Что касается популяризации, думаю, проблема в формах подачи. То есть само слово «популяризация» проблемное, как и гуманитарный научпоп, где стираются многие важные и тонкие различия внутри теорий.

Так что, возможно, да, нужен более открытый диалог между учёными и работа среди людей.

К.А.: Да, герметичность академической среды — больной вопрос, конечно. Часто слышу жалобы на бессмысленность и сюрреалистическую, почти кафкианскую атмосферу научных конференций как с участием студентов, так и состоявшихся учёных. Эту ситуацию по-разному исправлять пытаются, и здесь здорово, конечно, что есть вы и подобные вам (кстати, есть такие?) проекты.

У нас друзья-филологи, например, бар в Санкт-Петербурге открыли для неформального общения с преподавателями, учёными, исследователями.

П.К.: Что касается подобных начинаний, я думаю, тут интересно поговорить о разнице таких историй, как наша, и более крупных проектов типа Постнауки.

К.А.: Да, было бы интересно. Кого вы ещё видите в этом поле? Хотели бы вы в перспективе разрастись до масштабов Постнауки и Арзамаса?

П.К.: Мне кажется, это вообще разные модели.

К.А.: Вот мне тоже так показалось.

П.К.: Постнаука и Арзамас — это крутые площадки, медиа, которые опосредуют высказывания учёных, являются фильтром (не всегда идеальным, но очень важным). Сходство в том, что они дают учёным говорить в основном прямой речью.

А у нас хотя и не сообщество, но всё же история, где можно участвовать, приходить со своими идеями. Условно говоря, они скорее фасад, у нас — смесь frontstage и backstage.

Екатерина Кожевина и фотограф проекта «Заповедник» Александра Карелина в одной из экспедиций.

К.А.: А всё же есть какие-то проекты в современном (не обязательно российском) медиа-пространстве, на которые вы ориентируетесь, равняетесь, возможно, заимствуете best practices или просто в чём-то схожи? В самом начале вы говорили о том, что хотите сформировать повестку, а затем сообщество — значит ли это, что сейчас этого нет совсем и никто об этом не говорит?

Е.К.: Буквально в четверг размышляли с коллегой Лёней Юлдашевым о том, с кем мы можем себя сравнивать в принципе. Была такая задумка, называлась «Последние 30». С гордым названием «кросс-медиа проект». Делали её три Сергея — Мохов, Карпов и Простаков. Отличный рефлексивный проект, в котором собирались мнения, экспертизы, иллюстрации к некоему постсоветсвому феномену. Скажем, появлению интернета. Очень понятная и простая идея. В смысле междисциплинарности и в некотором исследовательском заходе мы были близки. Другой вопрос, что я абсолютно не сторонник хронологического детерминизма и для меня временная рамка не может быть критерием отбора материала.

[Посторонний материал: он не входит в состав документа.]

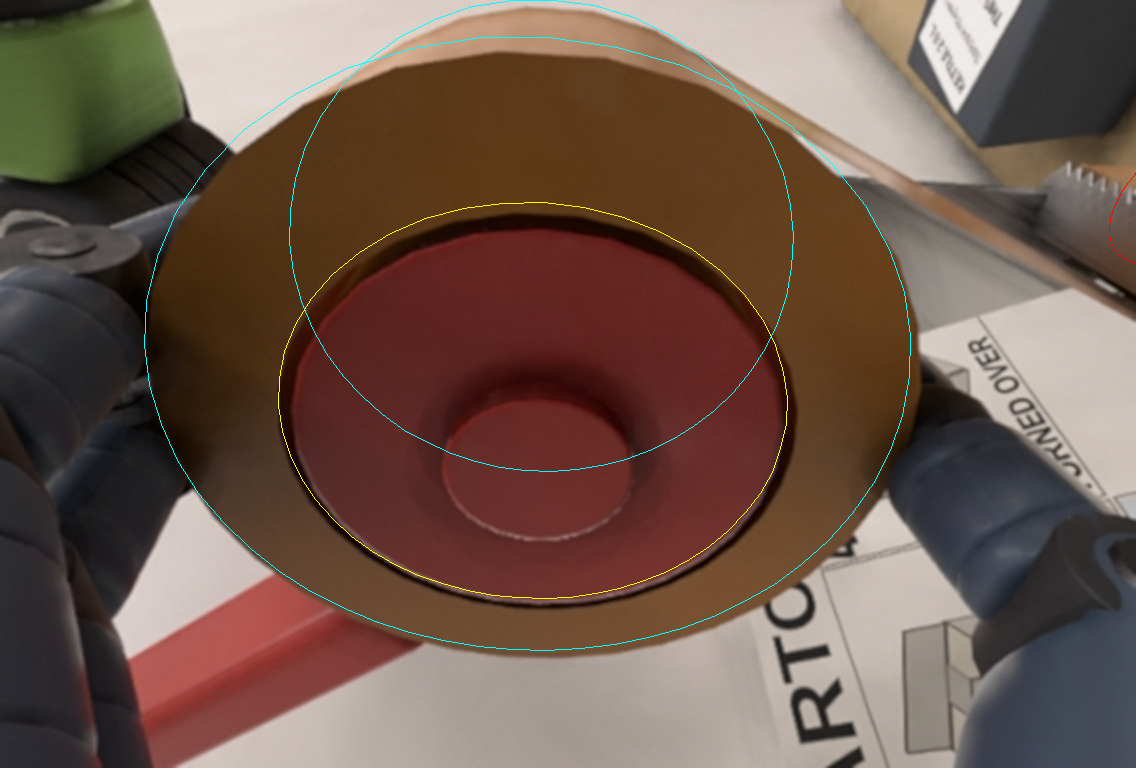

Нет никакого линейного времени — для каждого феномена оно своё, обусловленное социально. В «Заповеднике» мы всегда пытаемся найти фокус, задать очень конкретный исследовательский вопрос. Для всего нашего проекта он звучит так: «А что вообще объединяет людей в регионах? Из чего складывается социальная ткань?».

Был сатирический журнал «Соль» про регионы, есть Breaking Mad, очень мной любимый. Но это совершенно другая тональность. Наша идея не в том, чтобы показывать, что в регионах болото и оно везде примерно одинаковое (подставьте в новости Breaking Mad вместо пермяка омича — и ничего не поменяется). Наша идея в том, что даже если мы пишем про болото, то оно в разных местах имеет разную консистенцию, цвет и качество тины. А вообще-то в болоте столько жизни, что вы и представить не могли.

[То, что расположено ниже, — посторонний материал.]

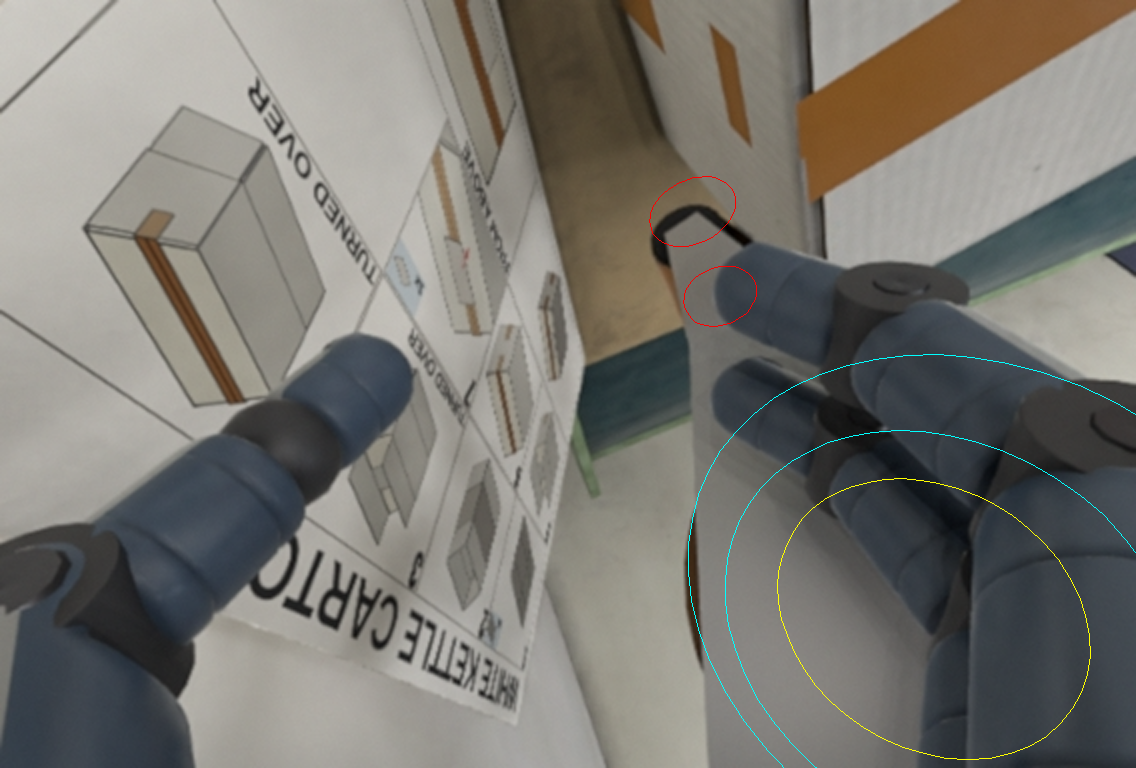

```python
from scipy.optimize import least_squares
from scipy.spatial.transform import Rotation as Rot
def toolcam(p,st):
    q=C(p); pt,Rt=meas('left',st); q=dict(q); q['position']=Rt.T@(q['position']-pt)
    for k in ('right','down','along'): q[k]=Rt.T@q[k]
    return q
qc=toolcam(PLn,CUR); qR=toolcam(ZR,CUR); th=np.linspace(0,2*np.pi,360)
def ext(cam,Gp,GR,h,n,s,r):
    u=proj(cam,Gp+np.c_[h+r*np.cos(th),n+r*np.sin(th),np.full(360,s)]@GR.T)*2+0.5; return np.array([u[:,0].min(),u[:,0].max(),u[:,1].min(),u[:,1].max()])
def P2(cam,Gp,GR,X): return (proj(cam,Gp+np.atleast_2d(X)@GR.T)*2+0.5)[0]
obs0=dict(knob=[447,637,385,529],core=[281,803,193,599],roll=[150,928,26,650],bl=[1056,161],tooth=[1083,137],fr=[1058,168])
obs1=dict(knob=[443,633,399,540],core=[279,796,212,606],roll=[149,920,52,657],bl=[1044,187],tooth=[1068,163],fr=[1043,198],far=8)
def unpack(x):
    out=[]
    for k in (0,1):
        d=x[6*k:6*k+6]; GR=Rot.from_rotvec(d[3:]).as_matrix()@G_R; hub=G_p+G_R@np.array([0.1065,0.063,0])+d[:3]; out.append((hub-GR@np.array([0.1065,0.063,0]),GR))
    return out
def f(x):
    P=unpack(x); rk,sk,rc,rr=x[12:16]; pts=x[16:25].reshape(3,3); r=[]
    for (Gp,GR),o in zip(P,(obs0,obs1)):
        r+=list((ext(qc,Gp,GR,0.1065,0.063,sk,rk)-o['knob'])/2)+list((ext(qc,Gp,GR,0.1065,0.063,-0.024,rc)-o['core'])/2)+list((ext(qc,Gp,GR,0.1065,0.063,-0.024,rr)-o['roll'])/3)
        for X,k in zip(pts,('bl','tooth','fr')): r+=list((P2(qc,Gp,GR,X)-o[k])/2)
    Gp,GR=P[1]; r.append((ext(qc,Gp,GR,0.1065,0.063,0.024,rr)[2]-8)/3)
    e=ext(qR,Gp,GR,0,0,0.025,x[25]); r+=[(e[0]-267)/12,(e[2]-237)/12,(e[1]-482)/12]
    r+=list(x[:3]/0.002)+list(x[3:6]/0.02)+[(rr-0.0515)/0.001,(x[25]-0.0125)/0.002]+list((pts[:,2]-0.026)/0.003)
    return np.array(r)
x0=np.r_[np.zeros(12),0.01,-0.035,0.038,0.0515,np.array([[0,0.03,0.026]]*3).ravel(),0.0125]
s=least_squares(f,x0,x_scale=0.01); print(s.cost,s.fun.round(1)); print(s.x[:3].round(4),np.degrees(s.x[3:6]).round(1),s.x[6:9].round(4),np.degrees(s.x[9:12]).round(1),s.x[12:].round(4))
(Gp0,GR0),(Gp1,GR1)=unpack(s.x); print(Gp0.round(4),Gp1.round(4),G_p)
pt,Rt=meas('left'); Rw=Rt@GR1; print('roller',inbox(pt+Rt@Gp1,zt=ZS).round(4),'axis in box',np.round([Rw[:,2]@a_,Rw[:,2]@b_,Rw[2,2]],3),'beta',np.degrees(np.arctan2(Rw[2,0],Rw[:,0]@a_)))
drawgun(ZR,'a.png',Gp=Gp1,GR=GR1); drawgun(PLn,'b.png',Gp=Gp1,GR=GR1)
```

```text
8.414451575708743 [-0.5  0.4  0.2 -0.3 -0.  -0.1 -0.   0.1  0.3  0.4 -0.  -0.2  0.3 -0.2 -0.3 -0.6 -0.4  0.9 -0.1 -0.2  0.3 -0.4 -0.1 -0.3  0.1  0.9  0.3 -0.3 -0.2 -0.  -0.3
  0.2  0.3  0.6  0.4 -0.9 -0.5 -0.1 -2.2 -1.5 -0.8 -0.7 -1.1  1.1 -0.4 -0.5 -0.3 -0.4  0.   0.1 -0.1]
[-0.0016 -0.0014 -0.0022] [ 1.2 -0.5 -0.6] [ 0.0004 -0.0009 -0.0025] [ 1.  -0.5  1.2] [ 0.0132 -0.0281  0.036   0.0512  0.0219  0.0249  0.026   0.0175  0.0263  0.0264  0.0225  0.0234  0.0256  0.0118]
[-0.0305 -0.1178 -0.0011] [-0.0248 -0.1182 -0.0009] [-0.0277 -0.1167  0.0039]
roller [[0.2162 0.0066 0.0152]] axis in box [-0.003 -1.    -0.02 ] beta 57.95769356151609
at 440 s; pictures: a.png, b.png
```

Фото из архива проекта «Заповедник».

Сообщество, заинтересованное в познании малых городов, на мой взгляд, есть вокруг небольших туристических проектов — Altourism, Вглубинку, Заповедные железные дороги. В какой-то перспективе мы тоже хотим, чтобы человек встал и поехал с рюкзаком в Кандалакшу, например. Но, прежде чем ехать, мы хотели бы, чтобы он понял, чем живут люди в Кандалакше, что их поддерживает, что для них важно. Поэтому мы скорее имеем в виду такие туристические практики, но дополняем их своими медиа-историями.

Резюмирую ответ на ваш вопрос. На мой взгляд, есть близкие нам проекты, но они никак между собой не связаны. И какой-то единой региональной повестки, куда мы просто включились, как мне кажется, не существует. Поэтому наша задача работать над её формированием.

К.А.: Остаётся только пожелать вам удачи в её выполнении и без потерь преодолеть все топкие места. Думаю, на этом можно закончить, спасибо за интересный разговор!